Purchasing Power Parity (PPP) Analysis
On a PPP basis (where $1 in Pakistan buys as much as $1.80 in the US in terms of local goods), Pakistan’s effective petrol cost is lower than raw USD figures suggest. But this PPP advantage doesn’t apply to imported goods like petrol — because petrol IS an imported good priced globally. PPP applies to domestic services and goods, not oil imports.
Therefore, the income-to-fuel-price ratio is the most honest measure: Pakistani workers can buy 3.0 litres/day of petrol from daily income — among the lowest in the region. A ProPakistani analysis (April 2026) confirmed Pakistan now ranks worst in South Asia for fuel affordability relative to income.
To track Pakistan’s current fuel prices and compare with your own calculations, use the Carr.pk fuel price tracker. For fuel-saving strategies, see our 20 proven petrol saving tips. Consider an electric car in Pakistan to eliminate fuel costs entirely.
Frequently Asked Questions
Is petrol cheaper in Pakistan than India?
In USD per litre terms as of June 2026: Pakistan $1.37/L vs India (Delhi) $1.22/L — India is actually nominally cheaper per litre in USD. In terms of affordability relative to income, India is far cheaper — the average Indian can buy 5.8 litres/day of income vs Pakistan’s 3.0 litres/day.
Which South Asian country has the cheapest petrol?
In nominal USD terms as of June 2026: Bangladesh at ~$1.03/L is the cheapest, followed by India at ~$1.22/L, Sri Lanka at ~$1.26/L, Pakistan at ~$1.37/L, and Nepal at ~$1.60/L. However, on affordability-to-income basis, India and Sri Lanka are most affordable and Pakistan/Nepal are least affordable.
Why is Pakistan’s petrol more expensive than India despite lower tax?
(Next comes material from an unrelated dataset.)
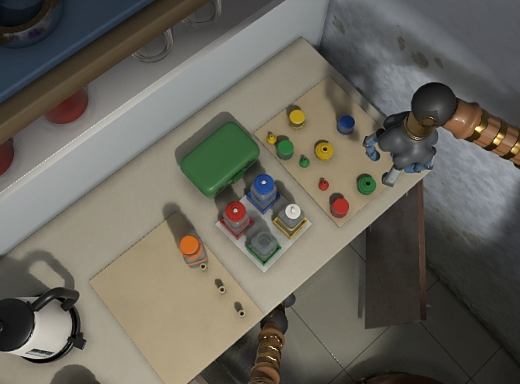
India uses domestic refining (IOCL, BPCL, HPCL) for 85%+ of needs — refining margins are controlled domestically. India also sources cheap Russian Urals crude at a 15–20% discount since 2022. Pakistan imports mostly refined product at full Arab Gulf benchmark prices with higher per-unit transport costs. The combination of import dependency and weak currency makes Pakistan’s pre-tax base cost higher.
Does Pakistan subsidize petrol?
No. Pakistan removed fuel subsidies in 2022 under IMF conditionality. The government uses the petroleum levy as a relief tool (reducing it when prices spike), but this is different from a subsidy — it just means collecting less tax, not paying the difference. Pakistan operates full market-based pricing (Import Parity Price model).
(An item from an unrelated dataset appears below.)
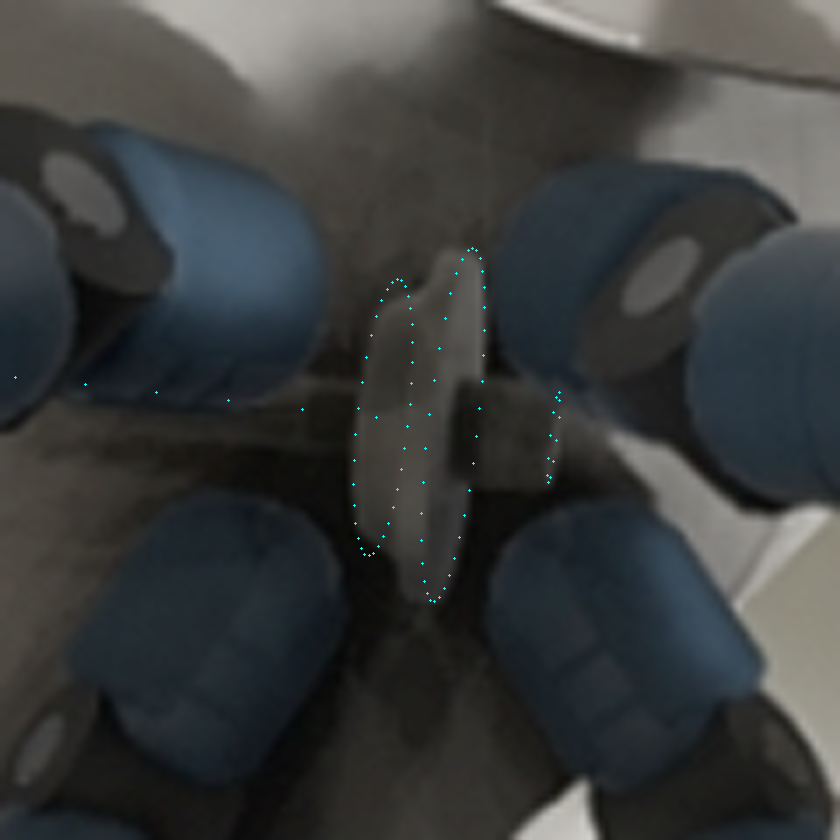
Will Pakistan’s petrol price converge with India’s?
Convergence would require Pakistan to either (1) develop significant domestic refining/production capacity, (2) achieve PKR appreciation to historic levels, or (3) receive sustained crude oil subsidies (e.g., from KSA/China). None of these is imminent. The structural gap in per capita income makes Pakistani fuel more painful relative to income than it appears in raw price comparison.